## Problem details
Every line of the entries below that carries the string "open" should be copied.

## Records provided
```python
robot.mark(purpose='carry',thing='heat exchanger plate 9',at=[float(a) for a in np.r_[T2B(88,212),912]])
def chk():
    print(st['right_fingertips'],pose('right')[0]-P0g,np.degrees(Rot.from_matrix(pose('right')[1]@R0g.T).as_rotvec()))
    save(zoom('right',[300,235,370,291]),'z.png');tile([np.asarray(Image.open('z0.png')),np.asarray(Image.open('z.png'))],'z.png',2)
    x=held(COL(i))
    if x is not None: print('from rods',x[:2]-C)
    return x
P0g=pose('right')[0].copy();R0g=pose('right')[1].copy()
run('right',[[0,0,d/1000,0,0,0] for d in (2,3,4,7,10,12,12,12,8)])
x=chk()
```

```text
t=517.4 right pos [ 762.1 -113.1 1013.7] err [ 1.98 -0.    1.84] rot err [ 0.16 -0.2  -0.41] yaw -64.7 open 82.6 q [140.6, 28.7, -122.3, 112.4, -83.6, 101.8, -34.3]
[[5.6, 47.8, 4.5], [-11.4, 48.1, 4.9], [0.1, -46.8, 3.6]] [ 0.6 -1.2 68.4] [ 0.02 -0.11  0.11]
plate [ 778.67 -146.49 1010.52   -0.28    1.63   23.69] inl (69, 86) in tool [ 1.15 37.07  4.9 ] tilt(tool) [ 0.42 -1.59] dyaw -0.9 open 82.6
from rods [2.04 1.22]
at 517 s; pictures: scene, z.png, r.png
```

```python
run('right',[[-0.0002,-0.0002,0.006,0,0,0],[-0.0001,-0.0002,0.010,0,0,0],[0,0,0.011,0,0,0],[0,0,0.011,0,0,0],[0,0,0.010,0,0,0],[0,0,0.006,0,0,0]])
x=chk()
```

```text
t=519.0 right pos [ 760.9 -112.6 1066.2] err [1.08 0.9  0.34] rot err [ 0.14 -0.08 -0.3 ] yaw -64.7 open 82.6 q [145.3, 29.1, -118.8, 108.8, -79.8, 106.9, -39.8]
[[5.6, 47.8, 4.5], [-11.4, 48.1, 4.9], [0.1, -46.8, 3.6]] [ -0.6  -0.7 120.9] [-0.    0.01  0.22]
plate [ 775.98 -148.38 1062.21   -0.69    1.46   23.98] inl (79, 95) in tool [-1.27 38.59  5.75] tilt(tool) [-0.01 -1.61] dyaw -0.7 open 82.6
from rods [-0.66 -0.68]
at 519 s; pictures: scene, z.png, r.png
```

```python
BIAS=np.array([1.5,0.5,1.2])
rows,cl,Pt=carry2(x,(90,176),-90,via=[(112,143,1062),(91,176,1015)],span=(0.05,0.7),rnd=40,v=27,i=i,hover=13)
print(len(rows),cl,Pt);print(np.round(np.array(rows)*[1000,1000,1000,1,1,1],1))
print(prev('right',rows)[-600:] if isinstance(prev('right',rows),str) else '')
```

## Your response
    save(zoom('right',[300,235,370,291]),'z.png');tile([np.asarray(Image.open('z0.png')),np.asarray(Image.open('z.png'))],'z.png',2)
t=517.4 right pos [ 762.1 -113.1 1013.7] err [ 1.98 -0.    1.84] rot err [ 0.16 -0.2  -0.41] yaw -64.7 open 82.6 q [140.6, 28.7, -122.3, 112.4, -83.6, 101.8, -34.3]
plate [ 778.67 -146.49 1010.52   -0.28    1.63   23.69] inl (69, 86) in tool [ 1.15 37.07  4.9 ] tilt(tool) [ 0.42 -1.59] dyaw -0.9 open 82.6
t=519.0 right pos [ 760.9 -112.6 1066.2] err [1.08 0.9  0.34] rot err [ 0.14 -0.08 -0.3 ] yaw -64.7 open 82.6 q [145.3, 29.1, -118.8, 108.8, -79.8, 106.9, -39.8]
plate [ 775.98 -148.38 1062.21   -0.69    1.46   23.98] inl (79, 95) in tool [-1.27 38.59  5.75] tilt(tool) [-0.01 -1.61] dyaw -0.7 open 82.6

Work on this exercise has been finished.